Early vision is the process occurring before any semantic interpretation of an image takes place. Motion estimation, object segmentation and detection are all parts of early vision, but recognition is not. Some models in early vision are easy to perform inference with—they are tractable. Others describe the reality well—they have high fidelity. This thesis improves the tractability-fidelity trade-off of the current state of the art by introducing new discrete methods for image segmentation and other problems of early vision.
The first part studies pseudo-boolean optimization, both from a theoretical perspective as well as a practical one by introducing new algorithms. The main result is the generalization of the roof duality concept to polynomials of higher degree than two. Another focus is parallelization; discrete optimization methods for multi-core processors, computer clusters, and graphical processing units are presented.

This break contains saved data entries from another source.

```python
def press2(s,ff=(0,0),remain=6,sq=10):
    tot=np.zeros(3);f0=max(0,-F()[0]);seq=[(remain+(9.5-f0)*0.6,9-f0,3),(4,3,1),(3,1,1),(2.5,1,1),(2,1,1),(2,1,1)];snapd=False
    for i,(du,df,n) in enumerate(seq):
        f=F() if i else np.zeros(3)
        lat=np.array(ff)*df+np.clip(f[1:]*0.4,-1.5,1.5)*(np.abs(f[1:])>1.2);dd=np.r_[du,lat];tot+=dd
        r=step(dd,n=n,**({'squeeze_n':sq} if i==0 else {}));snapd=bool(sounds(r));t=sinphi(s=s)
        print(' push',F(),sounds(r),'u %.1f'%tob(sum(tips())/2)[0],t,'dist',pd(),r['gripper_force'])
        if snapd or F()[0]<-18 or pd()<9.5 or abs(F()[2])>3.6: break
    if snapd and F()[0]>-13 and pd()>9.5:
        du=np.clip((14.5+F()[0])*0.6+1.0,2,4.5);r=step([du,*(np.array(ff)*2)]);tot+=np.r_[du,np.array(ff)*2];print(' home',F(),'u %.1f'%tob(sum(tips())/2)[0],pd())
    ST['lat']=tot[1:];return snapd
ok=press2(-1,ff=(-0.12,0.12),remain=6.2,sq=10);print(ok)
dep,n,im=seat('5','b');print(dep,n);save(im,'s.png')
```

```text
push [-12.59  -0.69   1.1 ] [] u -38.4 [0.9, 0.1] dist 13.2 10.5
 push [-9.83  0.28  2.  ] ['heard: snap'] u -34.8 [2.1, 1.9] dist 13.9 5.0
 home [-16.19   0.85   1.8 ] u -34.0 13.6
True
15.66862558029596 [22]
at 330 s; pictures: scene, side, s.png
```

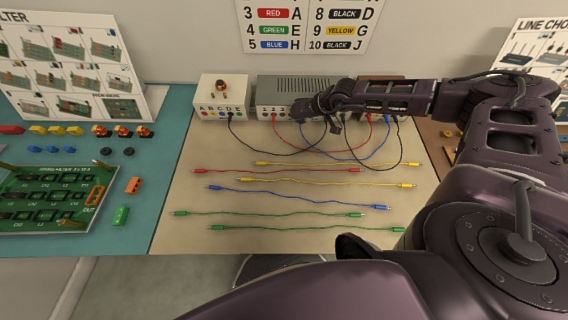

Remaining in an image segmentation context, the second part studies parametric problems where a set of model parameters and a segmentation are estimated simultaneously. For a small number of parameters these problems can still be optimally solved. One application is an optimal method for solving the two-phase Mumford-Shah functional.

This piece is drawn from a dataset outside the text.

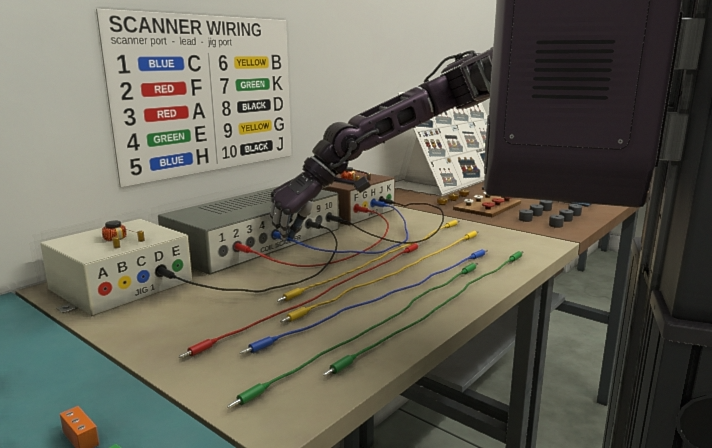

The third part shifts the focus to curvature regularization—where the commonly used length and area penalization is replaced by curvature in two and three dimensions. These problems can be discretized over a mesh and special attention is given to the mesh geometry. Specifically, hexagonal meshes in the plane are compared to square ones and a method for generating adaptive meshes is introduced and evaluated. The framework is then extended to curvature regularization of surfaces.
Finally, the thesis is concluded by three applications to early vision problems: cardiac MRI segmentation, image registration, and cell classification.